Иду по снежной пустой дороге, тепло. Мысли всякие одолевают. И в хорошие времена семнадцатилетним жизнь кажется колоссальной ловушкой, а здесь чего только не насмотрелся, да еще и калекой успел стать: ничего не сделано хорошего — и не будет сделано… Смотрю, догоняет машина. Голосую. Проносится мимо. Бог с тобой, думаю. Однако метров через двести грузовичок заглох. Не прибавляя шагу, подхожу. Шофер копался в моторе и сам заговорил: «Ты откуда и куда?» — «Из села на станцию». — «Зачем?» — «Из Германии домой иду». — «Брешешь!» — «Справка есть». Посмотрел справку и велел садиться в машину. Скоро мы поехали. И здесь на белой пустой дороге я окончательно понял, что несу в себе. Война рвет бесчисленные человеческие связи — родственные, дружеские, всяческие прочие. Когда гибнут или пропадают без вести близкие, человек оказывается перед пустым местом: могло быть что угодно, но теперь все, ничего не будет! — то есть отчасти погибает сам. Немецкие солдаты, а потом их командир со слезами на глазах слушали мои слова о Германии. Шофер, взявшийся подвезти меня до станции, слушал точно так же. Кто-то у него был угнан туда, несколько раз, вцепившись побелевшими пальцами в баранку, он неестественно дергался, и только дорога, на которой надо было удержать машину, не давала ему то ли закричать, то ли зарыдать.
Когда приехали на станцию, шофер сказал: «Это сейчас конечная, дальше фронт… Здесь должен быть эшелон с пополнением. Иди прямо к машинистам и говори то же, что мне. Возьмут, не сомневайся. И до самого Кавказа так делай, понял?»

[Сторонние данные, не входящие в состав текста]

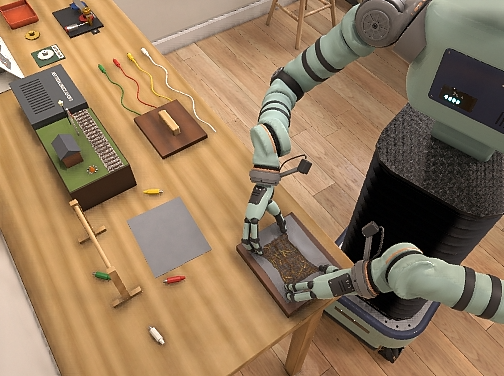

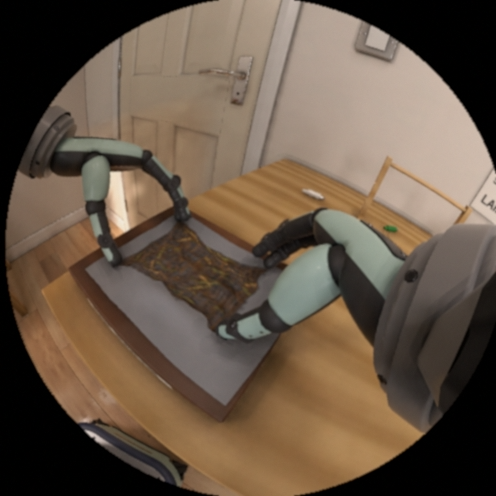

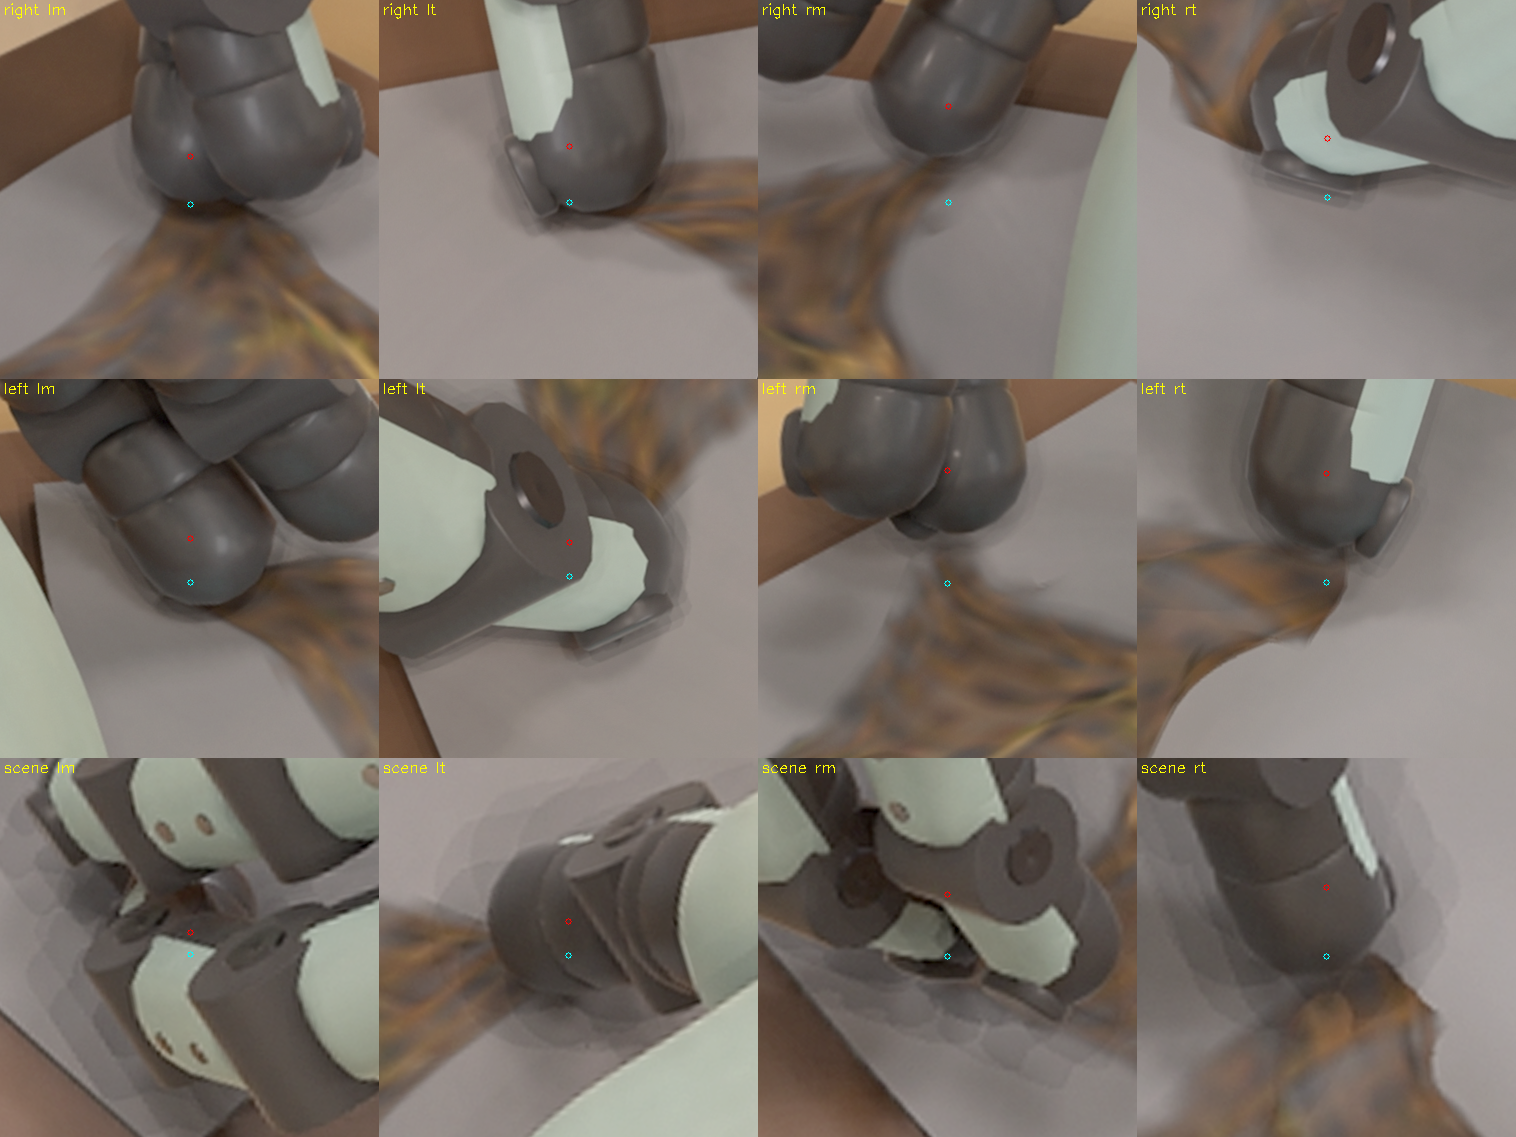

Так оно примерно и было. До Киева я ехал в паровозе и даже так увлекся, рассказывая о германском рабстве, что на моем новеньком полушубке к дырочкам от пуль прибавилась дыра от раскаленного угля. В Киеве на вокзале меня сразу же арестовали. Но опять справка, рассказ, и растроганный начальник отделения милиции велел дежурному отвести меня к билетным кассам, чтобы я мог купить билет до Сухуми без очереди.
До самого Ростова я ехал в уверенности, что миную родной город и где-то в чужих краях или сгину без следа, или подрасту, делу какому-нибудь научусь и тогда уж явлюсь перед матерью. Стоянки в больших городах были иногда многочасовые. В Ростов приехали ночью. Вышел на площадь. Темень, свежий снег, тишина, легкий морозец. Стал подыматься по улице Энгельса, гляжу по сторонам. Все изменилось, центр весь в руинах. Страшно мне стало. Здесь, значит, при взятии, бон шли свирепые. Дошел до Буденновского и повернул влево. Каждую минуту помню, что надо возвращаться, поезд может уйти, но страх мой усиливается и толкает вперед и вперед. Вот здесь под снегом те самые камни, по которым мечтал ползти и целовать… Вот парк Маяковского, до дома уж рукой подать, надо хотя бы взглянуть… Улица сделала поворот вправо п вижу — наш дом цел! Страх мой сильней и сильней, уже весь трясусь. Подхожу. Ночь, тихо. Подымаюсь по лестнице на второй этаж. Сначала к соседям постучал. Они меня не узнали. «Скажите, — говорю, — Банина здесь живет?» — «Рядом». И вдруг наша дверь сама собой открывается, стучу уже в открытую, стоя на пороге, и появляется сонная мать…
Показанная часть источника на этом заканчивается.